Será que esses médicos ainda deixaram alguma coisa aí dentro, ou essa conversa que está passando agora na minha cabeça nunca poderá virar realidade? Será que eu terei que guardar as nossas lembranças sozinha, de agora em diante? E se não couber tudo dentro de mim? Só as brincadeiras de playmobyl já ocupam um espaço tão grande, imagina o pacote completo?
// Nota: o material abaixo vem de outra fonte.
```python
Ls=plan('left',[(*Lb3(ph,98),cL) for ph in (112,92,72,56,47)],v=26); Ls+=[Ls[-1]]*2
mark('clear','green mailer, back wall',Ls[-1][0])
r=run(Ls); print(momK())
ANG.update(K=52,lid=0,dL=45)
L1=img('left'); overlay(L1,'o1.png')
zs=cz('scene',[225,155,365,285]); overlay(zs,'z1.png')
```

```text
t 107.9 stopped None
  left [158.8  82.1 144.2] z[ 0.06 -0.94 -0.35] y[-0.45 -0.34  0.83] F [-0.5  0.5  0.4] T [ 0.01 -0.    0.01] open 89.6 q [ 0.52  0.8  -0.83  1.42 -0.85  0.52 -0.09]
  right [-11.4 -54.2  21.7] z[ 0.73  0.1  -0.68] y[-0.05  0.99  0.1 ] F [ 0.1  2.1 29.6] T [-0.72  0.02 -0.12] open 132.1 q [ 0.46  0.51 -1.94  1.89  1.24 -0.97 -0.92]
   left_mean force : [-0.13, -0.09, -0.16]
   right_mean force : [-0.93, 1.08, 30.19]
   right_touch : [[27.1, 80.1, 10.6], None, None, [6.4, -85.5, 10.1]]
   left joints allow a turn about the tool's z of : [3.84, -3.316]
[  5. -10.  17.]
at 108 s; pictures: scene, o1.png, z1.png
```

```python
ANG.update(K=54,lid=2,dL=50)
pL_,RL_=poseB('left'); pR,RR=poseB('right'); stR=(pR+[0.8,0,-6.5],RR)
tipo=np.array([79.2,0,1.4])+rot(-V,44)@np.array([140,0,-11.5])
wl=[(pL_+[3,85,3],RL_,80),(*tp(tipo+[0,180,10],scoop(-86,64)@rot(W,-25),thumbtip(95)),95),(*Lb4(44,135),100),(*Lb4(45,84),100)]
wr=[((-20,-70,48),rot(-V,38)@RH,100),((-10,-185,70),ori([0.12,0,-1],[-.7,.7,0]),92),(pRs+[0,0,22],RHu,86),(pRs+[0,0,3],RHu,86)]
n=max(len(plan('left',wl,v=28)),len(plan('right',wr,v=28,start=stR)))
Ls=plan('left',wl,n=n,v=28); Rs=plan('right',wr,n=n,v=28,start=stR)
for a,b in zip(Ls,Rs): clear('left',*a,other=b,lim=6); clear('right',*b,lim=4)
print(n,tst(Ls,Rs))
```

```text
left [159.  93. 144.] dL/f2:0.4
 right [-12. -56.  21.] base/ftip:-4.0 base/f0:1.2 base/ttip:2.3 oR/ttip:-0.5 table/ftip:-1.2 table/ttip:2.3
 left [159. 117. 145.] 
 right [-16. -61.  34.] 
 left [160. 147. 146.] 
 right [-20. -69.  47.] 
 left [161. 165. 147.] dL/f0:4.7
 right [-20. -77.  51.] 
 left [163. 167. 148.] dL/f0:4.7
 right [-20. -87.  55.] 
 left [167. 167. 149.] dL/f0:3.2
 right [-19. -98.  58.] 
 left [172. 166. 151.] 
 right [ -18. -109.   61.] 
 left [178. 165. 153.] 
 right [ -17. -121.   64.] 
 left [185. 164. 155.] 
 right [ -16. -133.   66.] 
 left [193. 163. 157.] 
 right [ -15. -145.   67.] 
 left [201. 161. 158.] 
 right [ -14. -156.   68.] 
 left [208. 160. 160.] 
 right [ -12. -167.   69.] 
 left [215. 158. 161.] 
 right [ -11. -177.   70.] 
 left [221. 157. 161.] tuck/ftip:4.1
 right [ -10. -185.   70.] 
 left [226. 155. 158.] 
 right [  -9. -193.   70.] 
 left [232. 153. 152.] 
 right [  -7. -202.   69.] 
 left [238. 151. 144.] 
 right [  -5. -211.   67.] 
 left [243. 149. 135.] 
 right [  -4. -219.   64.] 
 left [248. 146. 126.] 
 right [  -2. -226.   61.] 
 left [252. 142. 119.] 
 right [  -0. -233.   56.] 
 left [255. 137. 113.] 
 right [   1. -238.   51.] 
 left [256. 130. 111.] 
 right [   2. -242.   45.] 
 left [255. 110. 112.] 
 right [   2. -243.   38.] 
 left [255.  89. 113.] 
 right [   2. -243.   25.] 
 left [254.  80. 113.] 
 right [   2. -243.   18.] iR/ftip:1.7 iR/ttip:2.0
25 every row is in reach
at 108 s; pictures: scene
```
Lembra de quando a gente subiu naquela árvore e todo o mundo ficou procurando a gente? Lembra dos besouros verdes que comiam as frutas que caíam? Lembra de quando eu ganhei um pogo-ball? Quem foi mesmo que me deu? Lembra que eu nunca fui boa no jogo da memória? Lembra da última vez que a gente disse que se amava? Lembra do nosso passado como se fosse uma porção indivisível? Lembra do nosso filho que a gente tirou? Lembra de quando cedemos à pressão e voltamos a ser só irmãos, em vez de amantes? Lembra das promessas que a gente quebrou, dos planos que a gente não realizou? Lembra que foi impossível voltar a ser só irmãos e que a gente resolveu se afastar? Lembra de alguma coisa, ou não existem mais lembranças para você? Você ainda lembra, ou os médicos estão certos quando falam em morte cerebral e tentam me convencer a desligar os aparelhos? Responde a minha pergunta, nem que seja por telepatia, porque o prazo que o plano de saúde me deu está se esgotando e eu me sinto esgotar junto. Minha vida tem passado como se fosse areia escorrendo pela ampulheta, e cada vez sobra menos da minha areia na parte de cima.

 

 

 

 

(imagens ©guy bordin)

 

 

 

 

 

 

 

Márcia do Valle (Rio de Janeiro-RJ, 1978). Escritora, começou a divulgar seus textos em seu blogue, Solta no Mundo. A partir daí, suas palavras começaram a invadir o espaço virtual e, atualmente, podem ser encontradas em diversos sites. Seu primeiro livro, o romance 180 Graus (Editora Marco Zero, 2005), retrata a vida de duas personagens que podem ser encontradas em cada um dos leitores.